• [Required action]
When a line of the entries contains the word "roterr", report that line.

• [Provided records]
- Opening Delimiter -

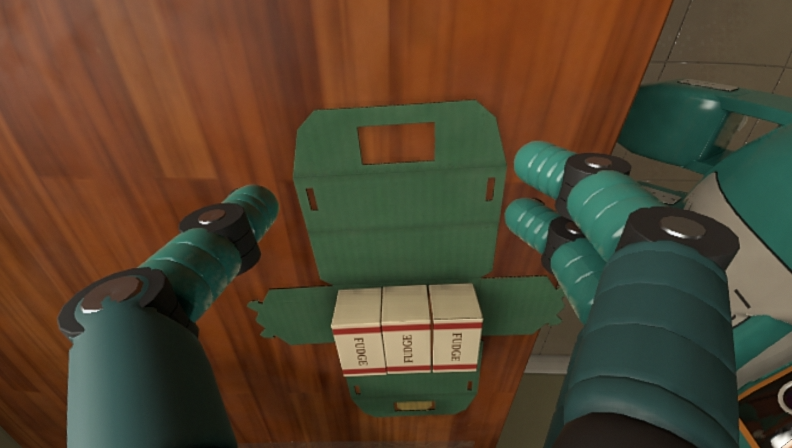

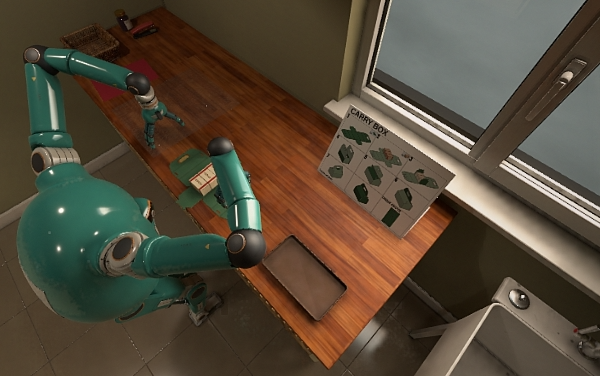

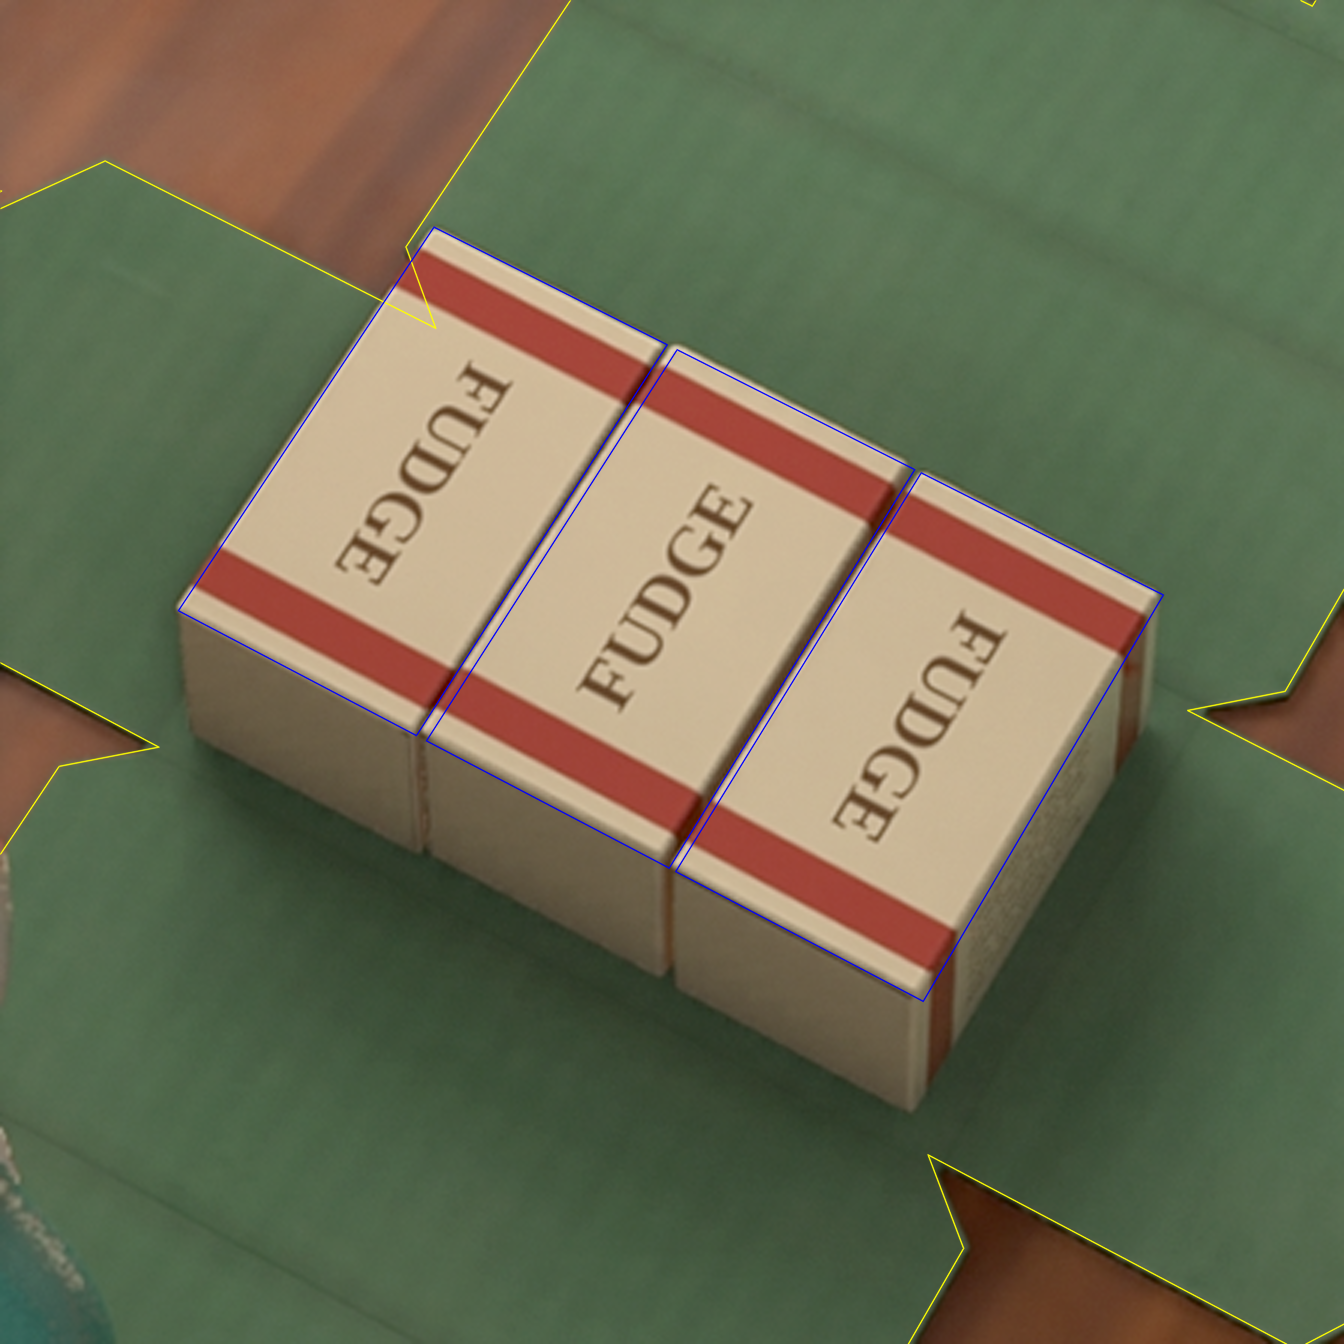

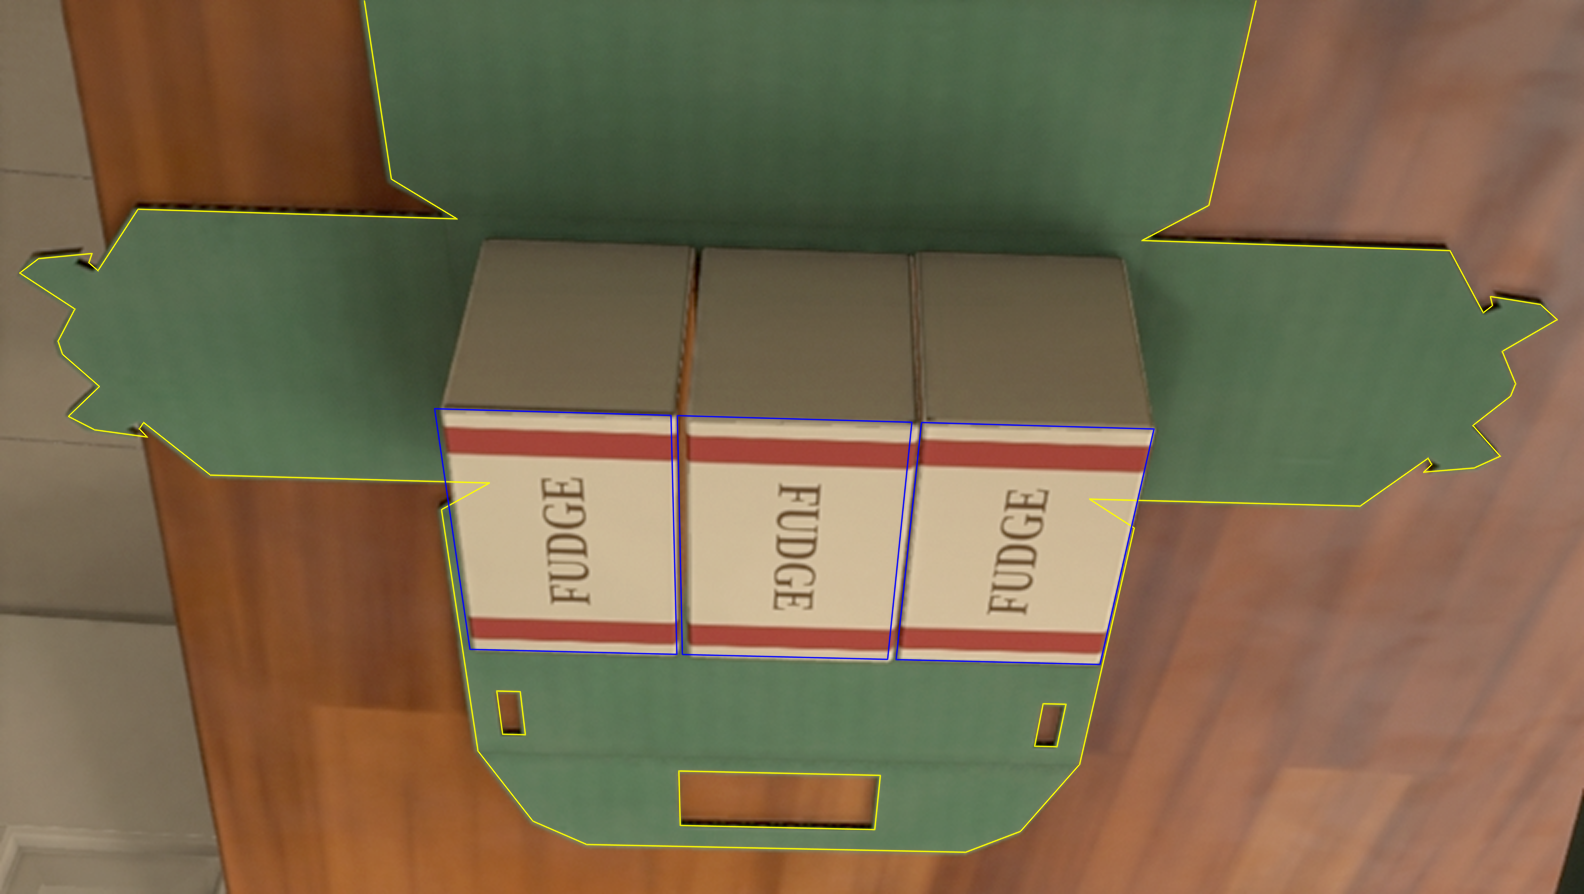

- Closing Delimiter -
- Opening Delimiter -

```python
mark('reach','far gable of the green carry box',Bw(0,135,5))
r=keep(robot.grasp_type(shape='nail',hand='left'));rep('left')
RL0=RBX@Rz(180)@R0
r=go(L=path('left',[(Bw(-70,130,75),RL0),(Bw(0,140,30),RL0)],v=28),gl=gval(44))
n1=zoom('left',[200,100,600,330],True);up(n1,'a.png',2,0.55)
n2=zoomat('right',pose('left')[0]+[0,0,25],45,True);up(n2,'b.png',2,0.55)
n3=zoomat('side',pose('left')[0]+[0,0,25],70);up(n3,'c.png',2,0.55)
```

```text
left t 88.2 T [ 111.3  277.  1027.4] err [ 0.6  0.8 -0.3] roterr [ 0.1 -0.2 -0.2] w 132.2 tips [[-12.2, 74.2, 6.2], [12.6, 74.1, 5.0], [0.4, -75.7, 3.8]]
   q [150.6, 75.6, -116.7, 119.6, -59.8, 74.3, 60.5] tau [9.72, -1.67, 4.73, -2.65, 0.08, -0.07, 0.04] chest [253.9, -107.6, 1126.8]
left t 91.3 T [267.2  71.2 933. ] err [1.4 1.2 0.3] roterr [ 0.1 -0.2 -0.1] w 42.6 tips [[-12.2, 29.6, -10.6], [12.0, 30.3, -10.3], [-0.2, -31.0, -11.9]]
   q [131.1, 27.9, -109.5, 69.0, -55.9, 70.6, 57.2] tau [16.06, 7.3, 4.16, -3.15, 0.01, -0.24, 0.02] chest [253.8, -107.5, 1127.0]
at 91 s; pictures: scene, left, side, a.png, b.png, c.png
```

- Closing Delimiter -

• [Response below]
left t 88.2 T [ 111.3  277.  1027.4] err [ 0.6  0.8 -0.3] roterr [ 0.1 -0.2 -0.2] w 132.2 tips [[-12.2, 74.2, 6.2], [12.6, 74.1, 5.0], [0.4, -75.7, 3.8]]
left t 91.3 T [267.2  71.2 933. ] err [1.4 1.2 0.3] roterr [ 0.1 -0.2 -0.1] w 42.6 tips [[-12.2, 29.6, -10.6], [12.0, 30.3, -10.3], [-0.2, -31.0, -11.9]]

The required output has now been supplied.